"How cold it is!" and Durtal slipped on a knit jacket and went into the other room to start a fire. "I shall freeze!" he murmured.
Fortunately his apartment was easy to heat. It consisted simply of a hall, a tiny sitting-room, a minute bedroom, and a large enough bathroom. It was on the fifth floor, facing a sufficiently airy court. Rent, eight hundred francs.
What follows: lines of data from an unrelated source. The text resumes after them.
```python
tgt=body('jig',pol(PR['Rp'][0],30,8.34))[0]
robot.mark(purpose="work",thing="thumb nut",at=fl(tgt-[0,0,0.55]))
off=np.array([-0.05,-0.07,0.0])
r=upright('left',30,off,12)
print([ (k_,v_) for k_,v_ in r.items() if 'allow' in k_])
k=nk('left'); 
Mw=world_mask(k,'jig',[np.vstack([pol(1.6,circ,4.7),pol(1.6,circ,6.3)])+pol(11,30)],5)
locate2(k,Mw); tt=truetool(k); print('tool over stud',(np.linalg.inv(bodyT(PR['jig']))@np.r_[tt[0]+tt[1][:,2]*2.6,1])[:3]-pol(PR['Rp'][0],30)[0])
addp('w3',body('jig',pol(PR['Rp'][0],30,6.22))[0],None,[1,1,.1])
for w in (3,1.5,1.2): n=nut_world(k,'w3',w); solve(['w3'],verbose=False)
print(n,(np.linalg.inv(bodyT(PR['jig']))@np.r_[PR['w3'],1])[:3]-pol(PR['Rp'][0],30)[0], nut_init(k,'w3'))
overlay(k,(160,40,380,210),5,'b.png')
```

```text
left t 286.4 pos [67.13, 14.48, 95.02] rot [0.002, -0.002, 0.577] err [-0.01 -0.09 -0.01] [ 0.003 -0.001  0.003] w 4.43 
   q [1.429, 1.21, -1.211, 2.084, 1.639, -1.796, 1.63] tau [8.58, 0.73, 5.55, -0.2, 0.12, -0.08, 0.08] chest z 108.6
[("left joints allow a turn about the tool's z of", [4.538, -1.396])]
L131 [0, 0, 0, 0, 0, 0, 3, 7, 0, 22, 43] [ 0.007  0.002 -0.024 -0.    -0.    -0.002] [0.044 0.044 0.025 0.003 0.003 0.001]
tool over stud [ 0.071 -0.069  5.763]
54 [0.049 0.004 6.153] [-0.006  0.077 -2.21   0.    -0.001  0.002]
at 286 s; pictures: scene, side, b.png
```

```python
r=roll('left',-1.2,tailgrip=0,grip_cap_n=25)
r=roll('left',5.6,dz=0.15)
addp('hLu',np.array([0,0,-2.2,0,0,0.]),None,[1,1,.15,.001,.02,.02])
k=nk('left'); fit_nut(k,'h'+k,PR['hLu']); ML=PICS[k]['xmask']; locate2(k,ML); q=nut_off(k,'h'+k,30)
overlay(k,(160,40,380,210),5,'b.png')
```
It was furnished without luxury. The little sitting-room Durtal had converted into a study, hiding the walls behind black wood bookcases crammed with books. In front of the window were a great table, a leather armchair, and a few straight chairs. He had removed the glass from the mantelpiece, and in the panel, just over the mantelshelf, which was covered with an old fabric, he had nailed an antique painting on wood, representing a hermit kneeling beside a cardinal's hat and purple cloak, beneath a hut of boughs. The colours of the landscape background had faded, the blues to grey, the whites to russet, the greens to black, and time had darkened the shadows to a burnt-onion hue. Along the edges of the picture, almost against the black oak frame, a continuous narrative unfolded in unintelligible episodes, intruding one upon the other, portraying Lilliputian figures, in houses of dwarfs. Here the Saint, whose name Durtal had sought in vain, crossed a curly, wooden sea in a sailboat; there he marched through a village as big as a fingernail; then he disappeared into the shadows of the painting and was discovered higher up in a
grotto in the Orient, surrounded by dromedaries and bales of merchandise; again he was lost from sight, and after another game of hide-and-seek he emerged, smaller than ever, quite alone, with a staff in his hand and a knapsack on his back, mounting toward a strange, unfinished cathedral.
It was a picture by an unknown painter, an old Dutchman, who had perhaps visited certain of the Italian masters, for he had appropriated colours and processes peculiar to them.
The bedroom contained a big bed, a chest of drawers waist-high, and some easy chairs. On the mantel were an antique clock and copper candlesticks. On the wall there was a fine photograph of a Botticelli in the Berlin museum, representing a plump and penitent Virgin who was like a housewife in tears. She was surrounded by gentleman-, lady-, and little-boy-angels. The languishing young men held spliced wax tapers that were like bits of rope; the coquettish hoydens had flowers stuck in their long hair; and the mischievous cherub-pages looked rapturously at the infant Jesus, who stood beside the Virgin and held out his hands in benediction.
Then there was a print of Breughel, engraved by Cock, "The wise and the foolish virgins": a little panel, cut in the middle by a corkscrew cloud which was flanked at each side by angels with their sleeves rolled up and their cheeks puffed out, sounding the trumpet, while in the middle of the cloud another angel, bizarre and sacerdotal, with his navel indicated beneath his languorously flowing robe, unrolled a banderole on which was written the verse of the Gospel, "Ecce sponsus venit, exite obviam ei."
Beneath the cloud, at one side, sat the wise virgins, good Flemings, with their lighted lamps, and sang canticles as they turned the spinning wheel. At the other side were the foolish virgins with their empty lamps. Four joyous gossips were holding hands and dancing in a ring on the greensward, while the fifth played the bagpipe and beat time with her foot. Above the cloud the five wise virgins, slender and
ethereal now, naked and charming, brandished flaming tapers and mounted toward a Gothic church where Christ stood to welcome them; while on the other side the foolish virgins, imperfectly draped, beat vainly on a closed door with their dead torches.
The blessed naïveté of the Primitives, the homely touches in the scenes of earth and of heaven! Durtal loved this old engraving. He saw in it a union of the art of an Ostade purified and that of a Thierry Bouts.